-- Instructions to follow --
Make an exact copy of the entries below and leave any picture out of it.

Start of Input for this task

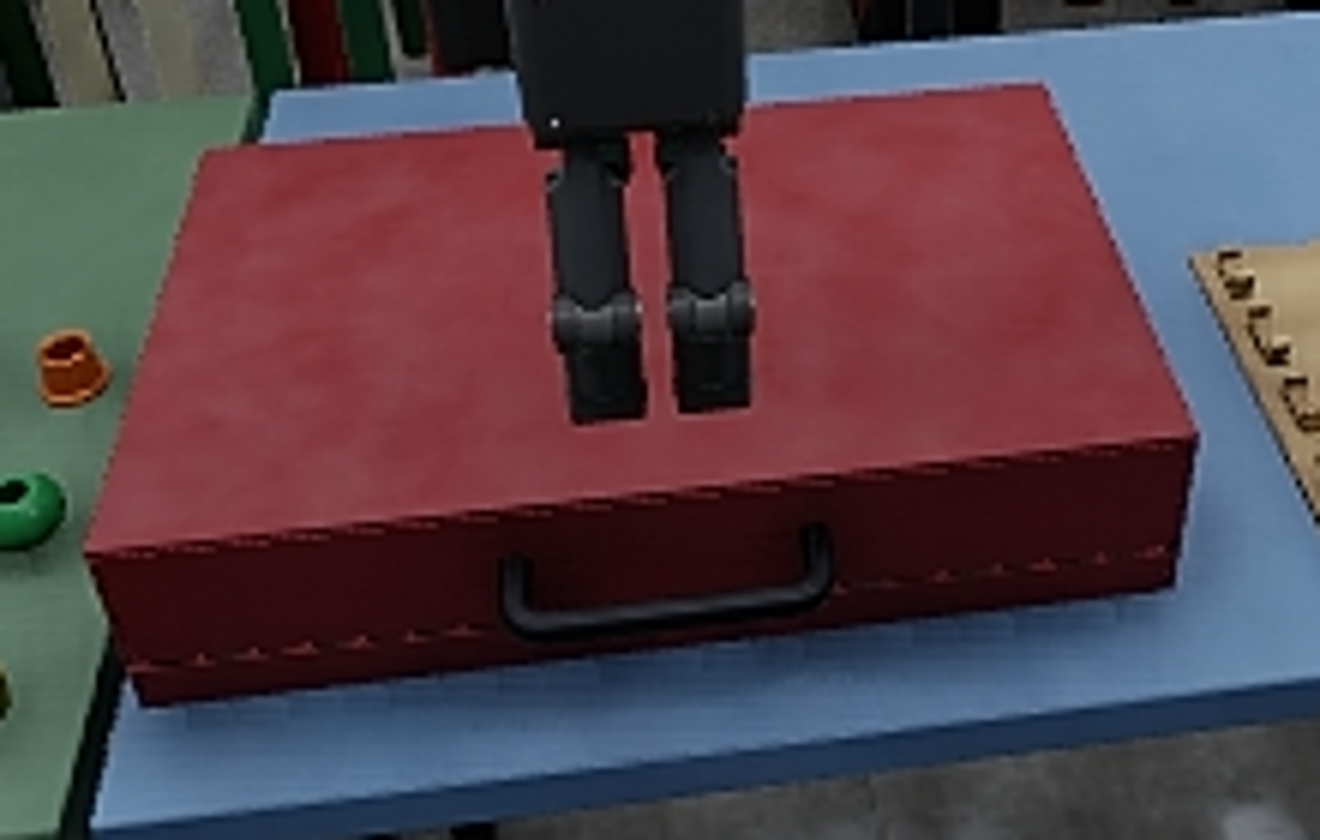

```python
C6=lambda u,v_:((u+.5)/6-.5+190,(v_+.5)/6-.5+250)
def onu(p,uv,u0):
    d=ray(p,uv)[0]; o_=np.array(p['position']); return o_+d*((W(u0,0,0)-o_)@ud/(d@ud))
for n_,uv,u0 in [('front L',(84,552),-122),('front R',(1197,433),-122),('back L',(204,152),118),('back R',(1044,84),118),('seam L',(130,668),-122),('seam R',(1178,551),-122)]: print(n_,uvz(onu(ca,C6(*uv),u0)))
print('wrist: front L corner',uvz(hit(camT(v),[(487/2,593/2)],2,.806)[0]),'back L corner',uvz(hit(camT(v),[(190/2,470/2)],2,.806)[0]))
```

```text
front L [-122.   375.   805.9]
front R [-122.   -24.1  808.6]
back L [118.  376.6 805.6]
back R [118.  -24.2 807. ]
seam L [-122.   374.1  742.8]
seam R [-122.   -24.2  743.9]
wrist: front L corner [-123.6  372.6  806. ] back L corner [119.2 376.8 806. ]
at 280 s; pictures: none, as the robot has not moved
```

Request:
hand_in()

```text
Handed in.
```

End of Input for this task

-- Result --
```python
C6=lambda u,v_:((u+.5)/6-.5+190,(v_+.5)/6-.5+250)
def onu(p,uv,u0):
    d=ray(p,uv)[0]; o_=np.array(p['position']); return o_+d*((W(u0,0,0)-o_)@ud/(d@ud))
for n_,uv,u0 in [('front L',(84,552),-122),('front R',(1197,433),-122),('back L',(204,152),118),('back R',(1044,84),118),('seam L',(130,668),-122),('seam R',(1178,551),-122)]: print(n_,uvz(onu(ca,C6(*uv),u0)))
print('wrist: front L corner',uvz(hit(camT(v),[(487/2,593/2)],2,.806)[0]),'back L corner',uvz(hit(camT(v),[(190/2,470/2)],2,.806)[0]))
```

```text
front L [-122.   375.   805.9]
front R [-122.   -24.1  808.6]
back L [118.  376.6 805.6]
back R [118.  -24.2 807. ]
seam L [-122.   374.1  742.8]
seam R [-122.   -24.2  743.9]
wrist: front L corner [-123.6  372.6  806. ] back L corner [119.2 376.8 806. ]
at 280 s; pictures: none, as the robot has not moved
```

Request:
hand_in()

```text
Handed in.
```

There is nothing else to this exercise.